Nearly every sales rep will tell you that they need quality sales content to succeed, but where does it come from? In this episode Nick sits down with Erin Sarris, Sr. Content Strategist at Paypal, to talk through ideas of sustainably creating content for the sales team, and how to develop an effective dialogue to make sure that sales enablement strategies are actually working for the sales team. Through their discussion, they cover:

  • Why actually sitting down and talking with the sales team uncovers some of the most valuable insights for sales enablement teams
  • Why dedicated content strategists are necessary for sales and sales enablement teams that rely on content to sell, and why it’s unfair to task sales enablement managers with content creation
  • How compelling ideas for sales content can come from very unlikely places, and where to go for inspiration when writing

PODCAST TRANSCRIPT

Nick: Welcome everybody to mind the gap, Enablix’s only podcast, seeking sales and marketing alignment. My name is Nick Lopez, and today I’m joined by Erin Sarris. Erin, how are you doing?

Erin: I’m doing well. Thank you for inviting me on the podcast with one of the best names I’ve ever heard for its target.

Nick: That needs to be our new subtitle, mind the gap, the podcast with one of the best names you’ve ever heard. The podcast with the best name Erin Sarris has ever heard. I really like that more. So Erin, I’m sure you’re a household name to most. People know you all over the world. But for those who don’t, can you tell us who you are and what you do?

Erin: I am a content strategist currently working at PayPal, but have a long history working for organizations large and small all over the sales funnel. So did a lot of B2B marketing brand types of stuff. I got my career started in journalism at a daily newspaper, and then kind’ve just weaved back and forth over the years, doing stents and product marketing, and now in revenue enablement, which has been new for me. That was a career pivot. 

Nick: So you’re in revenue enablement now, and you came from journalism. What made you pick revenue enablement?

Erin: Revenue enablement picked me I think. It’s really interesting because I feel like it’s relatively, as we’ve talked about new professions, and you find people from all over the place, you find people who have backgrounds and training or education also like sales ops.

So for me, the reason why it was an appealing pivot for me was an opportunity to get closer to the people actually selling things which had not historically been part of my roles. I was doing a whole lot of top of the funnel type of stuff. 

As somebody who focuses largely on content, that was something that I always paid attention to is brand building top of the funnel.
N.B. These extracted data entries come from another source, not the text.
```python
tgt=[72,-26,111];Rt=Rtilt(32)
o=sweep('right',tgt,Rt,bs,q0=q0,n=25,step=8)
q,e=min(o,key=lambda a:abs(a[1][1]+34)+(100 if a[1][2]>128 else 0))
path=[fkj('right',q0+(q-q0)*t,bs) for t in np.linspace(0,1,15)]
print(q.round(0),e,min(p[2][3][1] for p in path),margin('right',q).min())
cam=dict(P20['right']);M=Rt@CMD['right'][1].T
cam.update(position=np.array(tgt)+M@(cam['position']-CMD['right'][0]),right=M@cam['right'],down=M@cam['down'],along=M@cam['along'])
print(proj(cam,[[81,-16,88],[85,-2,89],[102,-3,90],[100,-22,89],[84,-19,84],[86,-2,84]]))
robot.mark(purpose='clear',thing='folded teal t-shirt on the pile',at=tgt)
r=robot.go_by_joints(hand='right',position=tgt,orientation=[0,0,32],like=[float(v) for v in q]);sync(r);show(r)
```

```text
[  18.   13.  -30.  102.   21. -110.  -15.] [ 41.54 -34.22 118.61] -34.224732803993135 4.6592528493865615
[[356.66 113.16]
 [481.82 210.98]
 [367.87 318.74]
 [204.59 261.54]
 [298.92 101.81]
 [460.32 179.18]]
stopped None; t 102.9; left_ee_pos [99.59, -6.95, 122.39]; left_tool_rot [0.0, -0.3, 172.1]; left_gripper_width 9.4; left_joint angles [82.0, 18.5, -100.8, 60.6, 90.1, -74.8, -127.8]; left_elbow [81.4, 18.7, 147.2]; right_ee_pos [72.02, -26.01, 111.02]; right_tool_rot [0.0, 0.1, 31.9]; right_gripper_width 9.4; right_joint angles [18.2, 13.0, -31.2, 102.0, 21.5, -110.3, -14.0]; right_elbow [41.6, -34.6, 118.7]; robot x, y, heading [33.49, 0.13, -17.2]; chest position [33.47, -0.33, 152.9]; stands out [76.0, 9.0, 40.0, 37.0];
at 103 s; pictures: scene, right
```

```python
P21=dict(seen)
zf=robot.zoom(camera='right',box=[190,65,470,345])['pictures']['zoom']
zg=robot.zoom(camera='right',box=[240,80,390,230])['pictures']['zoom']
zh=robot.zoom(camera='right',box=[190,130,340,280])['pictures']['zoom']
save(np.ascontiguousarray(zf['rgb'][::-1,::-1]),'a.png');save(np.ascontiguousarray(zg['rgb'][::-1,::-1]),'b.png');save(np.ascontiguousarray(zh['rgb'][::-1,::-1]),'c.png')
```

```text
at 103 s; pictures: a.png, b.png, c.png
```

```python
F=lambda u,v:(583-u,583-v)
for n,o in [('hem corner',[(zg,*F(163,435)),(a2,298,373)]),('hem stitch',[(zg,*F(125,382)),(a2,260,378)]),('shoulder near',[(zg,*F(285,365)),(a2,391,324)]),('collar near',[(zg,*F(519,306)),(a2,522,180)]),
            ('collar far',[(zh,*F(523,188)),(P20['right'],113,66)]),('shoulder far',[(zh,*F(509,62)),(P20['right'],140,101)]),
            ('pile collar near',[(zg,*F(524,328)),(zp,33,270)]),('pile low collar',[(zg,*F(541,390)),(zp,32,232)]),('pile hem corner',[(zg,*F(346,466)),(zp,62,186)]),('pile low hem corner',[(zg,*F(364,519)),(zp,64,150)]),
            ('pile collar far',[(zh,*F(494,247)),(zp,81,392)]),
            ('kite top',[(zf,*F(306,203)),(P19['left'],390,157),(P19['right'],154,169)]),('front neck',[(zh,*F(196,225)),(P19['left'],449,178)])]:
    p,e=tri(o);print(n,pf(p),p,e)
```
I kind of felt like it was an opportunity to be more well-rounded and get closer to the people making the sales.

Nick: You mentioned, you’ve worked around sales either closely or not closely at a bunch of different organizations.

Can you talk through what it’s like to work in sales and revenue enablement or rev. ops., whatever that is, in a large organization versus a small one. Is there one you prefer? What’s it like?

Erin: I mean, this is a political answer, but there are benefits to both. If you’re pressing me, I would say it feels good when you’re working at an organization. It can be large or small, when you’re seeing the impacts of what you’re creating. 

At a small organization, it’s easy to see the value of your contributions. You might work in the same office, not now, but you’re friendly with the people who are on the sales team. Oftentimes, they’re doing custom content or other types of enablement for them. It that feels really, really good to see the immediate contribution in real time. I think that there’s a very big downside to that, which is that you can turn into a service bureau, which obviously nobody wants.

I think it’s easy to kind of turn into a McDonald’s drive through like, excuse me, can I please have a sales deck? They know where to find you, so they’ll find you. Then I think on the other side of that is in large organizations there’s a lot going on. It’s super exciting, but there’s always as there should be more sellers than actual enablers. 

And then you get into the hairy question of allocating resources. I would actually love your opinion on this Nick since this is very philosophical, and you see it in large organizations as inbound versus outbound activities. I think that at a large organization people are a lot more selective about the inbound activities that they take on. 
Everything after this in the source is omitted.